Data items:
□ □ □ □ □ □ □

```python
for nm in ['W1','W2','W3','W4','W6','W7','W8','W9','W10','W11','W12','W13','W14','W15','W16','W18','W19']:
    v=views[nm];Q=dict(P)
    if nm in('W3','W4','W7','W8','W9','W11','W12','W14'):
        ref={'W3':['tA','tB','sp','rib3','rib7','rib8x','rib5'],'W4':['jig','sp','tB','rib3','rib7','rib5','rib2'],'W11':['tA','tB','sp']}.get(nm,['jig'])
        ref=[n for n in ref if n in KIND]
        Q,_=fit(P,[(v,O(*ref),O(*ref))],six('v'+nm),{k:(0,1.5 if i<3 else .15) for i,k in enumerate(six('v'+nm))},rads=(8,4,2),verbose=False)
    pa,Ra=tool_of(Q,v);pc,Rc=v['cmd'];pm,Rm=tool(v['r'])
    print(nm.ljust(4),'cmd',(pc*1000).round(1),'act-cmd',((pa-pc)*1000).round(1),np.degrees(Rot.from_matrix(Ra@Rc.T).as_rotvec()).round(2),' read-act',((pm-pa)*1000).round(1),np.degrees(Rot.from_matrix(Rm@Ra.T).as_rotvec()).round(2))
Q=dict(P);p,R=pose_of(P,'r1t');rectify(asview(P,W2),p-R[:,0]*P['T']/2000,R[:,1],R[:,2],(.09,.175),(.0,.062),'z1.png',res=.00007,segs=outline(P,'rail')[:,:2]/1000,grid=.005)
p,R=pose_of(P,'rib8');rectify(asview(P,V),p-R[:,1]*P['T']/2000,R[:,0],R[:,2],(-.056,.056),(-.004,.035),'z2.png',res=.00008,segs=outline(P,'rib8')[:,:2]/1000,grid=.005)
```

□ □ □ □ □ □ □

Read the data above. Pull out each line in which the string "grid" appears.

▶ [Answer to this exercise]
Q=dict(P);p,R=pose_of(P,'r1t');rectify(asview(P,W2),p-R[:,0]*P['T']/2000,R[:,1],R[:,2],(.09,.175),(.0,.062),'z1.png',res=.00007,segs=outline(P,'rail')[:,:2]/1000,grid=.005)
p,R=pose_of(P,'rib8');rectify(asview(P,V),p-R[:,1]*P['T']/2000,R[:,0],R[:,2],(-.056,.056),(-.004,.035),'z2.png',res=.00008,segs=outline(P,'rib8')[:,:2]/1000,grid=.005)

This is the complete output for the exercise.